Hypothyroidism was defined based on symptoms and laboratory values. Overt hypothyroidism was assumed if TSH was greater than 5 μU/ml and T4 less than 4.5 μg/dl. Subclinical hypothyroidism was defined as elevated TSH values (>5 μU/ml) but having T4 values between 4.5 and 12 μg/dl39.

Statistical analyses

Baseline characteristics for all study participants were summarized. In the cross-sectional analysis, a logistic regression model was used to estimate crude odds ratios (ORs) and 95% confidence intervals (CIs) for the risk factors potentially related to metabolic syndrome. In the subsequent cohort analysis, participants with and without metabolic syndrome were followed from the first visit to the first report of hypothyroidism, or the last visit with available blood test results. The crude incident rates for total hypothyroidism, overt, and subclinical hypothyroidism were calculated. Cox proportional hazards regression models were used to estimate hazard ratios (HRs) and 95% CIs for incident hypothyroidism with the adjustment of important risk factors, such as age, sex, cigarette smoking, alcohol consumption, physical inactivity, and low educational level. The proportional hazard assumption was examined by plotting the log minus log survival curves and survival times against cumulative survival. To further explore the independent and additive effect associated with each component, further analyses were conducted to evaluate whether the risk of hypothyroidism increased with the greater numbers of metabolic syndrome components, and which combinations of metabolic syndrome components were associated with the highest risk for hypothyroidism. Several sensitivity analyses including: 1) not controlling for physical inactivity, 2) additionally controlling for hypercholesterolemia at the baseline, 3) by competing risk analysis, and 4) excluding participants who were possibly to have treated hypothyroidism at the last follow-up visit, were performed to evaluate their influence on the results.

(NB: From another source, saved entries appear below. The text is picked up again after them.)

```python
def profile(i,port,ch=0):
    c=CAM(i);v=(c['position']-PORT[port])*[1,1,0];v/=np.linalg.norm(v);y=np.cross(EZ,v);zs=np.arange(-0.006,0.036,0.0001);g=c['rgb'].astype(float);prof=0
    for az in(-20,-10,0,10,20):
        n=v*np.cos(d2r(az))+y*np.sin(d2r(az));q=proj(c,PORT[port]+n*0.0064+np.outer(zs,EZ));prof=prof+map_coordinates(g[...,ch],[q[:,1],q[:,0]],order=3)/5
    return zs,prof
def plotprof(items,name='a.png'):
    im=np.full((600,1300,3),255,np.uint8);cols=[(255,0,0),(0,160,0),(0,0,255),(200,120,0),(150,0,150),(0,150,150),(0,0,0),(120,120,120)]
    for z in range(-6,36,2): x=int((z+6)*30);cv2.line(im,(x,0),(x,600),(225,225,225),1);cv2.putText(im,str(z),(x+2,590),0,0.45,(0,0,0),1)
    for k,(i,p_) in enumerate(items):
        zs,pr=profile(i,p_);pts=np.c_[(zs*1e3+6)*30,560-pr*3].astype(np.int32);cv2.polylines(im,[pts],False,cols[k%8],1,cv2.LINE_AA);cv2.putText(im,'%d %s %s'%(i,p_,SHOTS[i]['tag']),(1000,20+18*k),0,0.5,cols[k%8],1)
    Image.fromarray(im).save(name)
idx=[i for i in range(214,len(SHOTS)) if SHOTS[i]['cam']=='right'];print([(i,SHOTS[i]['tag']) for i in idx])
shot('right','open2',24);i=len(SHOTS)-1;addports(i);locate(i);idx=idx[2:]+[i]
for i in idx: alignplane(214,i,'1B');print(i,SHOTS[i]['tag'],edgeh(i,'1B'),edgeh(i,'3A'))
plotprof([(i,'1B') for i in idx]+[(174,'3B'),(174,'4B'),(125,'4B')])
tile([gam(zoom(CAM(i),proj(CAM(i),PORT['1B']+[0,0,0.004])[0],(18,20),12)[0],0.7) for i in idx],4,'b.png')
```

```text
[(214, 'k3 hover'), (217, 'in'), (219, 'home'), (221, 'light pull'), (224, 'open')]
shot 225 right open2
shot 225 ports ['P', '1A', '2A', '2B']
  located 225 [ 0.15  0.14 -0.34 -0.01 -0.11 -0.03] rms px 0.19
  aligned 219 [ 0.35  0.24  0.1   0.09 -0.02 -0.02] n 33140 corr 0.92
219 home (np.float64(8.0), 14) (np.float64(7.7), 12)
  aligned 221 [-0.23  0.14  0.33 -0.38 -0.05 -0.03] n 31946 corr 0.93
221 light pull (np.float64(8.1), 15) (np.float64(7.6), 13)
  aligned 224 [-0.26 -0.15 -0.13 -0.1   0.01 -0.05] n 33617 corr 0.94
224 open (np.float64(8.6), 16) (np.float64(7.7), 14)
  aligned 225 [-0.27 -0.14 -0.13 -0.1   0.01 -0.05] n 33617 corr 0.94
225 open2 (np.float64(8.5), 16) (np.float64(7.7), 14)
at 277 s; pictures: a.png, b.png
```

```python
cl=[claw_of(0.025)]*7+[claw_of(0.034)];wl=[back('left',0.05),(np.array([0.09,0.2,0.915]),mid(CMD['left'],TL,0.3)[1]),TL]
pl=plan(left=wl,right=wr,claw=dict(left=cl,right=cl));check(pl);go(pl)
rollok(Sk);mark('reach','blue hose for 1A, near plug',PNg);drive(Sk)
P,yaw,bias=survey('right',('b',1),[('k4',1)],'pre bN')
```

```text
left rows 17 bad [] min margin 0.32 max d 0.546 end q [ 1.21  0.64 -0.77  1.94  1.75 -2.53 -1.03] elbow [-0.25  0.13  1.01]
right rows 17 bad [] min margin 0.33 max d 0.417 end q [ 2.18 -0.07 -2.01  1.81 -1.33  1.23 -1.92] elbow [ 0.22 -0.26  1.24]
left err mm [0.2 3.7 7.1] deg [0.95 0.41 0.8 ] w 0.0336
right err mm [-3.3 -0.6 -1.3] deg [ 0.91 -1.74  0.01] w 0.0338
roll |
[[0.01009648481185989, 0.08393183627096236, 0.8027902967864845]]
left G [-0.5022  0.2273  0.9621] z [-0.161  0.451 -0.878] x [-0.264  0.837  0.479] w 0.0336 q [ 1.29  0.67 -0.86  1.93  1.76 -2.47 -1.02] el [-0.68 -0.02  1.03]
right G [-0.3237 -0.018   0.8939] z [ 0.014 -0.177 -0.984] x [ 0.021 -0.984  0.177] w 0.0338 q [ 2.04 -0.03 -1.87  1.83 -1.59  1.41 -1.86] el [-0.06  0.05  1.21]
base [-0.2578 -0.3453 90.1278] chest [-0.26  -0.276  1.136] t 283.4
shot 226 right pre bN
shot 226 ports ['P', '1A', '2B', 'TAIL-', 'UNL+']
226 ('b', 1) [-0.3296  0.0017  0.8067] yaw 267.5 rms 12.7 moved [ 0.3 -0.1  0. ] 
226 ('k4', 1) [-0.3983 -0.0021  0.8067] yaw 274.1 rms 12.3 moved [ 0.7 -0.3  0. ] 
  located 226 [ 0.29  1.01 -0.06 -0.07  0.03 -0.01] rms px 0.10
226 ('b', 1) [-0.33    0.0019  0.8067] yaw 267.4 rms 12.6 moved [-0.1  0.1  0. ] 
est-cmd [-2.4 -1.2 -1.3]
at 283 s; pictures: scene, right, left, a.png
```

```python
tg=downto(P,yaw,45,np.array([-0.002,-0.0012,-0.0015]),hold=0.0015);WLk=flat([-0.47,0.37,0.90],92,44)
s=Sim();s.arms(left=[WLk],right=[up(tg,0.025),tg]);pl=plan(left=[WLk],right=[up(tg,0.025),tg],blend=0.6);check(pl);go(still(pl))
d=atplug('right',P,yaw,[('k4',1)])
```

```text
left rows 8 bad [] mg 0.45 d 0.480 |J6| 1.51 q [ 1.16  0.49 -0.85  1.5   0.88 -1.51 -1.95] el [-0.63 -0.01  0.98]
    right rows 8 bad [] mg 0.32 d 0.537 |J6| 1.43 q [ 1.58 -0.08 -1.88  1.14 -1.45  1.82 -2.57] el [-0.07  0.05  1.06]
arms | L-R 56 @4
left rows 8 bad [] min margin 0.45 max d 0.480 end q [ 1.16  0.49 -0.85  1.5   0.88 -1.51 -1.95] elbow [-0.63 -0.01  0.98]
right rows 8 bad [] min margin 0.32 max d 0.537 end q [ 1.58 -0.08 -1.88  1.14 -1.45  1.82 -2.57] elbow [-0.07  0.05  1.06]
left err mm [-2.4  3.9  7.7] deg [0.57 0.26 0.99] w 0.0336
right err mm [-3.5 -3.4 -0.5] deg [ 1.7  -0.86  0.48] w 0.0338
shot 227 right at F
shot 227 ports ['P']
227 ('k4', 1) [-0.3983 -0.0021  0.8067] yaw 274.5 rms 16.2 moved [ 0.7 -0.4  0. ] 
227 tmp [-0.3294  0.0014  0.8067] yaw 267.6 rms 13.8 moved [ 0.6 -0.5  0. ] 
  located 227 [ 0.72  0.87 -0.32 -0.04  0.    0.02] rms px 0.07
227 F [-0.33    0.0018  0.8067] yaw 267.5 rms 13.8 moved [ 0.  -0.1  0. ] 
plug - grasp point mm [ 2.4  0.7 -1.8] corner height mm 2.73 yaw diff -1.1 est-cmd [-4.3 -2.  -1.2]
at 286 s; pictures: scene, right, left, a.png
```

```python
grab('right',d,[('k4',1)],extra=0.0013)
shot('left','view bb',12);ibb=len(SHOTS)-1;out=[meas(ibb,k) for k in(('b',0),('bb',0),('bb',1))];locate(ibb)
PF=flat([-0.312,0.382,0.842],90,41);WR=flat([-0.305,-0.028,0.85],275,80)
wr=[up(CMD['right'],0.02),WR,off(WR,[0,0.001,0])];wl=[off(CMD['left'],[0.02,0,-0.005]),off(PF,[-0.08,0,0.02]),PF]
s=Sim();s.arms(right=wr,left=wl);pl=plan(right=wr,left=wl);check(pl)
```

Stratified analyses were performed to evaluate whether baseline characteristics modified the risks. Participants were stratified according to sex (men, women) and age (<40, ≥40 years). A likelihood ratio test was conducted to evaluate the interaction between gender, age, and metabolic syndrome component for possible effect modification. Two-sided p value < 0.05 was considered to be statistically significant. All statistical analyses were performed with SAS 9.4 (SAS Institute, Cary, NC).